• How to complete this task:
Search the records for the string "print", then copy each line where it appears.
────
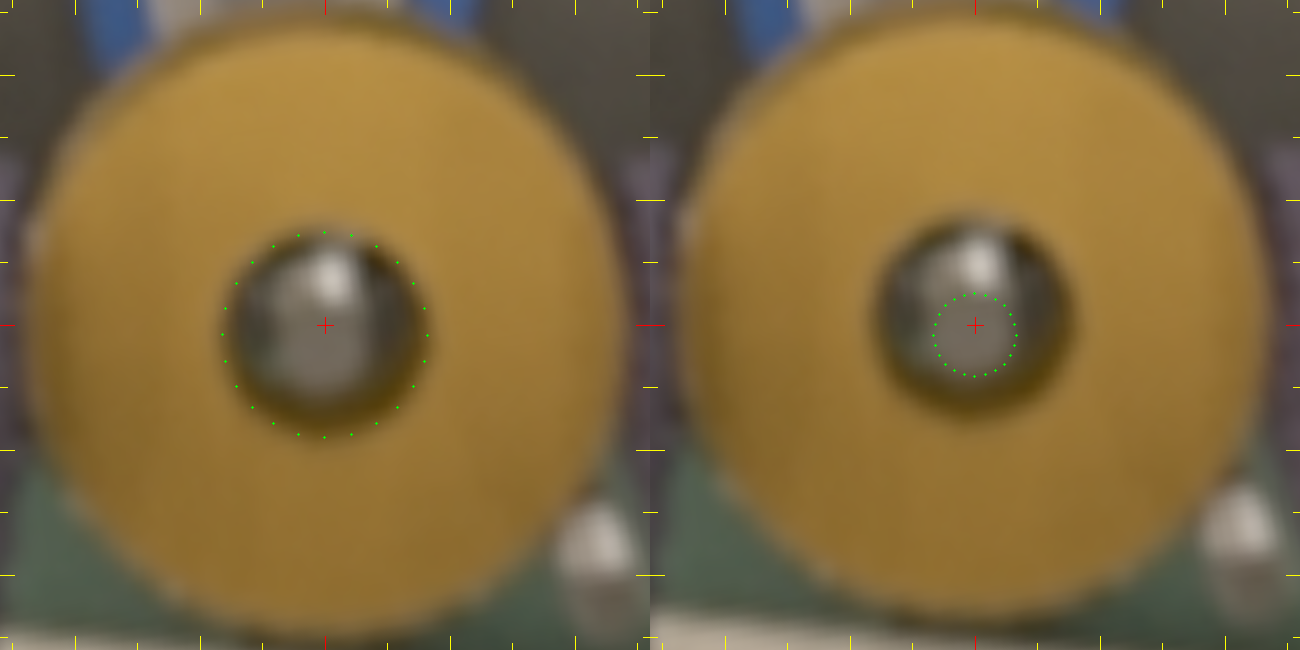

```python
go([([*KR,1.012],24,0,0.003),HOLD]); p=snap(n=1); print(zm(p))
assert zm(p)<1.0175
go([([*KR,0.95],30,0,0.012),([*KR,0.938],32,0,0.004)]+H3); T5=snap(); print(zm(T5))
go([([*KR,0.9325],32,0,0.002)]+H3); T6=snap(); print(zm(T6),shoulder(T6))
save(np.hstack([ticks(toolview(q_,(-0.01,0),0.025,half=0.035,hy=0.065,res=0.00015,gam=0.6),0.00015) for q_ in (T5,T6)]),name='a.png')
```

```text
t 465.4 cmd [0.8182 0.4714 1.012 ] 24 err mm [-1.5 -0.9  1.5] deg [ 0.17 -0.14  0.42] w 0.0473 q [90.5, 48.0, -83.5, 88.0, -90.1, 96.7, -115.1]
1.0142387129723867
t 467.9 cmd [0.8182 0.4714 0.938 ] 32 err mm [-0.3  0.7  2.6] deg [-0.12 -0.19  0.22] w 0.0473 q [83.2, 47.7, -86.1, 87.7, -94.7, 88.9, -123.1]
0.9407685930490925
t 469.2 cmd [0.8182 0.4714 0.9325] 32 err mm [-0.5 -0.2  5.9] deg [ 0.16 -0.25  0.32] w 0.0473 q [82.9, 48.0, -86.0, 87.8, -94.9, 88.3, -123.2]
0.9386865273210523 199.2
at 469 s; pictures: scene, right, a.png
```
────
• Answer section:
go([([*KR,1.012],24,0,0.003),HOLD]); p=snap(n=1); print(zm(p))
go([([*KR,0.95],30,0,0.012),([*KR,0.938],32,0,0.004)]+H3); T5=snap(); print(zm(T5))
go([([*KR,0.9325],32,0,0.002)]+H3); T6=snap(); print(zm(T6),shoulder(T6))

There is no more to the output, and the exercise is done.